Teroris di Masjid Al-Noor Selandia Baru Berniat Ajukan Banding
Brenton Tarrant. Dialah teroris yang pembunuh 51 Jemaah saat Salat Jumat di Masjid Selandia Baru, 2019. Bagaimana nasibnya kini?
Pengacara terdakwa kasus penembakan brutal di Masjid Al-Noor, Christchurch, Selandia Baru, Brenton Tarrant, mengatakan bahwa kliennya mempertimbangkan untuk mengajukan banding atas vonis dan hukuman penjara.
Pengacara Tarrant, Tony Ellis, mengatakan kliennya mengalami tindakan tidak manusiawi selama mendekam di dalam penjara. Ia menambahkan bahwa Tarrant merasa bahwa dirinya mengaku tertekan untuk mengakui kesalahannya. Ellias lantas menuliskan sebuah memo kepada kepala koroner atau pengadlian Selandia Baru.
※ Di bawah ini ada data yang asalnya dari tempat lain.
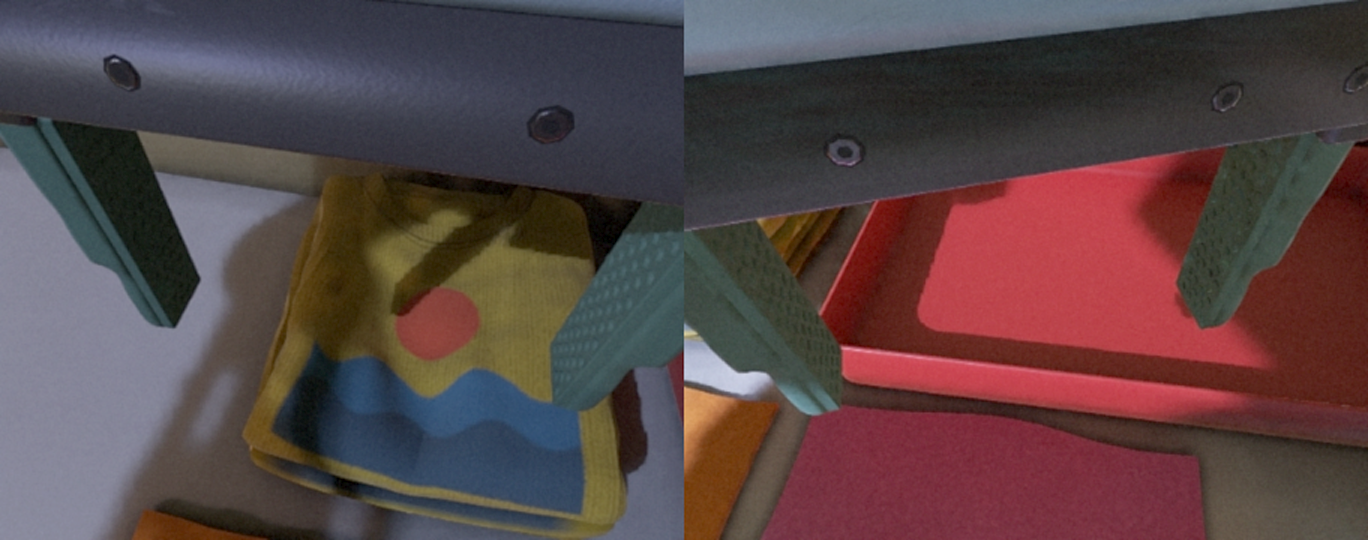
Tarrant yang berasal dari Australia melakukan serangan membabi buta ke Masjid Al-Noor, Christchurch, Selandia Baru pada tahun 2019 silam. Dalam aksinya tersebut, ia melakukan penembakan kepada 51 jamaah masjid Al-Noor secara membabi buta dan menyiarkannya secara langsung melalui laman facebook-nya.
Dakwaan Terorisme
Sebelum persidangan untuknya dimulai, Tarrant mendapatkan 51 dakwaan pembunuhan, 40 dakwaan percobaan pembunuhan dan 1 dakwaan terorisme. Pengadilan lantas mendakwa Tarrant dengan hukuman penjara seumur hidup tanpa kemungkinan pembebasan bersyarat. Hukuman ini sekaligus menjadi hukuman terberat yang tersedia di Selandia Baru.
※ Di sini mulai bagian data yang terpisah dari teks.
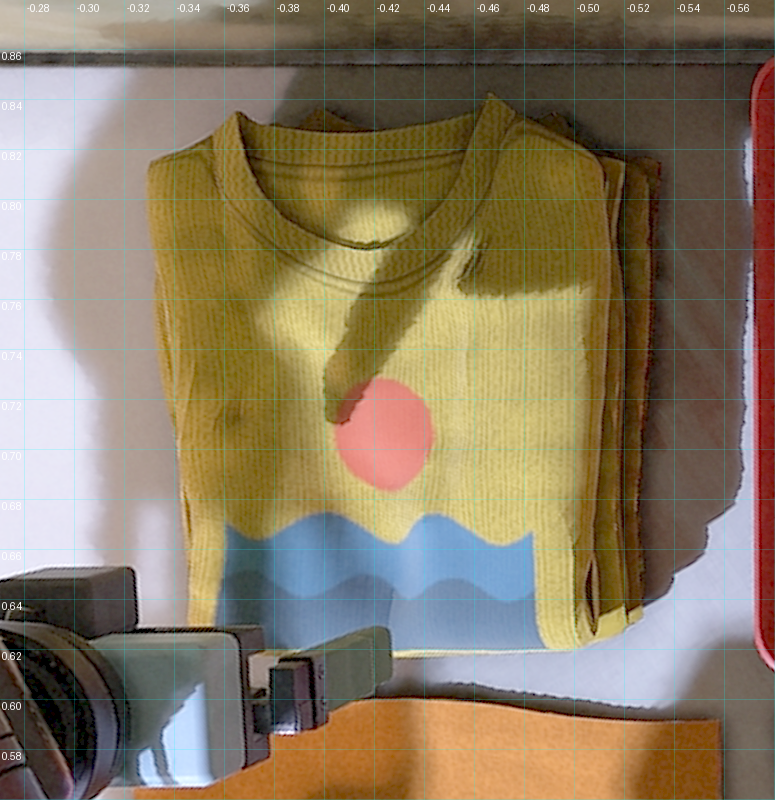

Tidak hanya itu, akibat aksi Tarrant, parlemen Selandia Baru membuat aturan yang melarang warganya untuk memiliki senjata semi otomatis seperti yang digunakan oleh Tarrant.
Ellis mengatakan, memo pengacara belum disampaikan ke publik pada Senin 8 November 2021. Tetapi, Ellis menegaskan bahwa pihaknya telah mendapatkan wewenang dari kliennya untuk membahas perkembangan kasus tersebut hanya kepada dua media lokal, RNZ dan Stuff.
AFP melaporkan, kantor pengadilan belum menjawab memo yang diajukan oleh pihak Tarrant. Sekalipun keberadaan nota banding tersedia, pihak pengadilan tidak akan mempermasalahakan kebereadaan memo atau isinya kepada media.
RNZ melaporkan, Ellis menyarankan kliennya untuk mengajukan banding atas hukuman yang menderanya. Ellis yakin bahwa hak-hak Tarrant telah dilanggar selama menjalani hukuman penjara.
Ellis berdalih Tarrant ditahan di sebuah sel isolasi selama menunggu persidangannya berlangsung. Pengadilan pun tidak memiliki akses yang tepat ke pengacara, informasi ataupun dokumentasi seputar kasusnya.
Tarrant pun mengaku kepada pengacaranya bahwa kehidupannya selama di penjara telah mempengaruhi pilihan untuk mengakui kesalahan yang ia perbuat.